372 - Tribute to Acácio Nobre, VEROSIMILHANÇAS

 “VEROSIMILHANÇAS” pintura de Humberto Baião - Évora 1999

A decisão fora por mim tomada algo solenemente há mais de trinta anos, provavelmente mais próximo dos quarenta que dos trinta, mestre Paulino tentara diversas vezes inocular em mim o bichinho da pintura e, gaiato ainda, quer mestre Cachatra quer mestre Palolo me haviam pedido por mais que uma vez, fosse ali ao Nazarett numa corrida comprar-lhes guaches, bisnagas, aguarelas, cervejas, óleos, acrílicos, garrafas de vinho de Borba, de Redondo e de Reguengos, pincéis, telas ou papel. Até o senhor Amado no seu ar seguro, peremptório e doutoral me afirmara por mais que uma vez:

- Não tens nada a perder Humberto, quem sabe se tens vocação !

Portanto, submetido a tanto convívio com os mestres e a tanto estímulo bem-intencionado sucumbi, jurei a mim mesmo que o havia de fazer, isto é pintar um quadro, ou no mínimo tentar, escolhido que fosse o tema e bem definidas a conjectura, a amálgama de cores, a textura da pincelada, muito especialmente o jogo de sombras e uma cuidada atenção ao trabalhar a luz do dito cujo.

Independentemente do motivo queria-o ou imaginava-o, isto é concebia-o mentalmente para que, se vinda num repente a inspiração, não me apanhasse desprevenido, essencialmente era essa a essência da coisa, havia que captá-la e fixá-la, se necessário com empatia, pelo que inspirei fundo e me abandonei aos mais intrínsecos pensamentos de um modo compenetrado.

Anos mais tarde ao contemplar casualmente as obras da colecção privada de Acácio Nobre* pressenti um forte e indelével impacto, embora o não tivesse sentido. Falando dum modo mais especifico fora provocado pela tela que lá me levara, uma obra com sete metros de comprimento por quatro e meio de altura, pintada exclusivamente do lado esquerdo, representando uma figura humana, mais concretamente uma mulher saindo duma porta de uma casa com dois andares que não se vêem, mulher que igualmente não vimos por já ter saído, mas cujo perfume paira ainda no ar deixando atrás de si uma improvável atmosfera cujas vibrações ainda sinto pois que, como é uso acontecer com os quadros de Acácio Nobre, alteram infalivelmente quer a densidade quer a dinâmica do ar envolvente.


“VEROSIMILHANÇAS” pintura de Humberto Baião - Évora 1999

A minha aposta no eclectismo e heterogeneidade dos padrões que me identificariam futuramente não radicou exclusivamente na simpatia que a persistência das imagens dos quadros que Acácio Nobre não pintou nos causam a todos.
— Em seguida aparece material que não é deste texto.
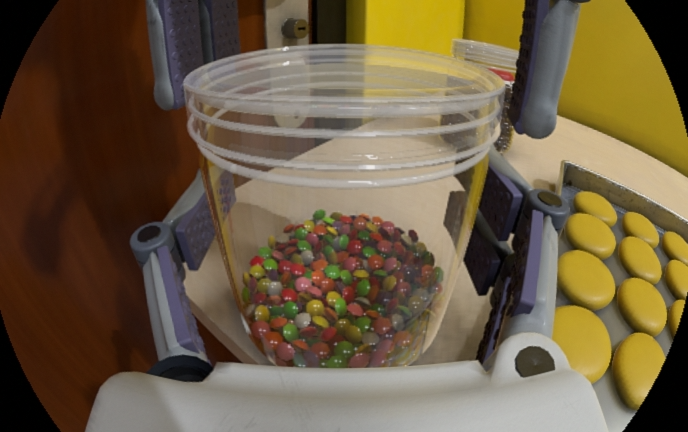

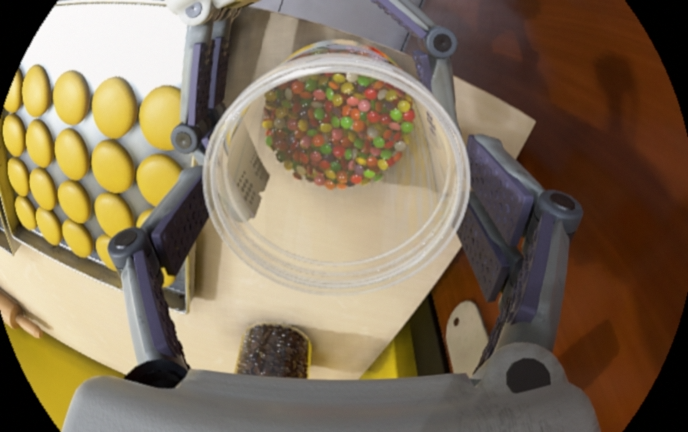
Na realidade Acácio Nobre foi um expressionista pioneiro cujo surrealismo ainda hoje nos impressiona, sendo aí que nasce a simpatia que por ele nutro, simpatia que me não canso de propagandear, já que ele foi para mim o único até hoje capaz de tornar o impossível possível e cujas obras (e espólio, hoje felizmente classificado e numerado) testemunham o rigor e o alcance das suas vanguardistas ideias, caso muito particular das que nunca foram sequer públicamente apresentadas.
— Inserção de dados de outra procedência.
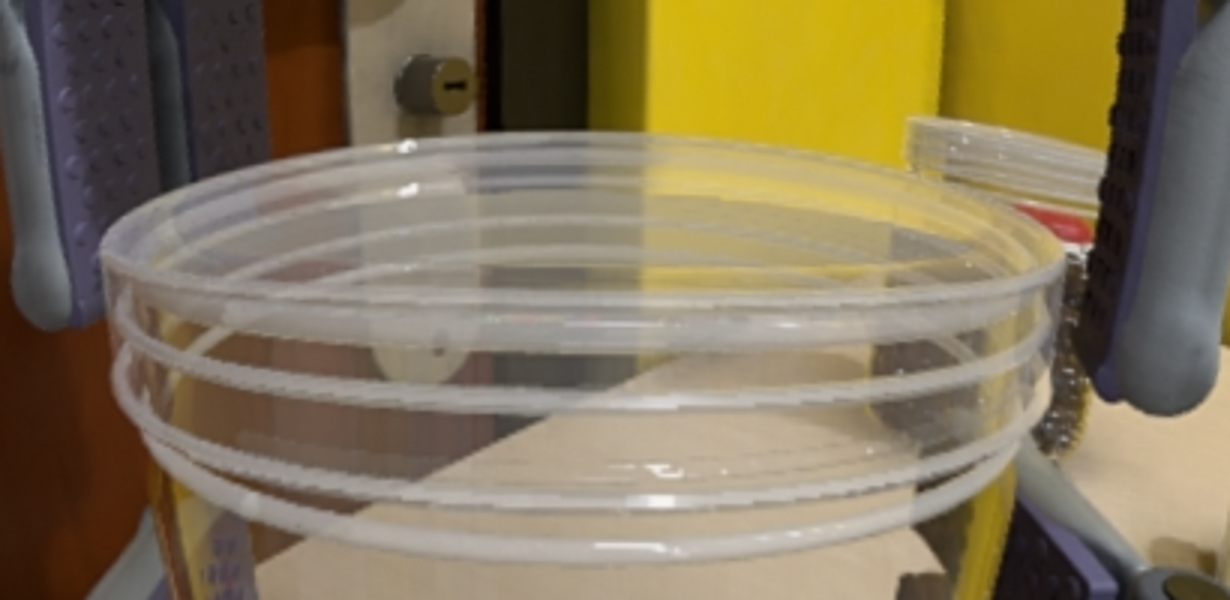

Foi portanto sob a sua alçada, protecção ou inspiração que me acomodei durante todos estes anos de introspecção e afã, dedicados à imaginação, concepção, definição, conjectura, tema, cores e essência do quadro que ora vos apresento ou deixo à apreciação, sendo este meu labor que entrego nas vossas mãos para observação crítica e que mui sensatamente intitulei “Verosimilhanças”.
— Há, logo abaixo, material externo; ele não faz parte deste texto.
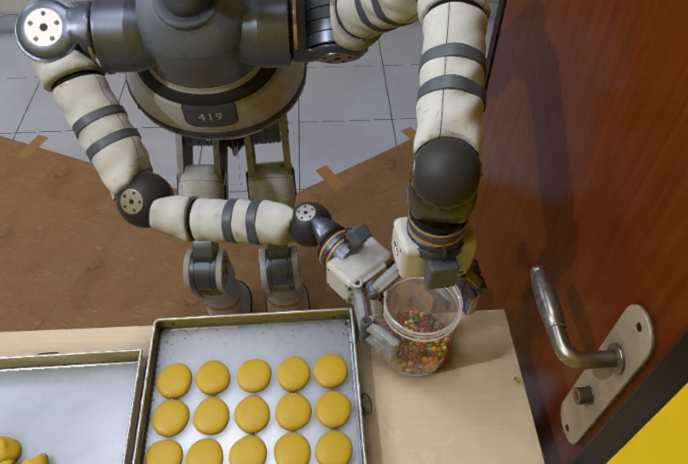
Espero sinceramente que apreciem e fruam o resultado deste meu incomparável e inimitável trabalho, cujo mérito, se outro não tivesse, seria o de, em respeito à memória de Acácio Nobre, testemunhar o esforço no sentido de o homenagear do modo que ele mais valoraria, tentando a concretização do impossível.

Nem por um momento sequer esqueci a máxima desse mestre, para quem a “arte é a nossa necessidade de abstracção, o nosso fascínio pelo impossível e motor da transformação da visibilidade… a união do conhecido e do desconhecido através do desenho… para quem as palavras são insuficientes, só o desenho as podendo completar.”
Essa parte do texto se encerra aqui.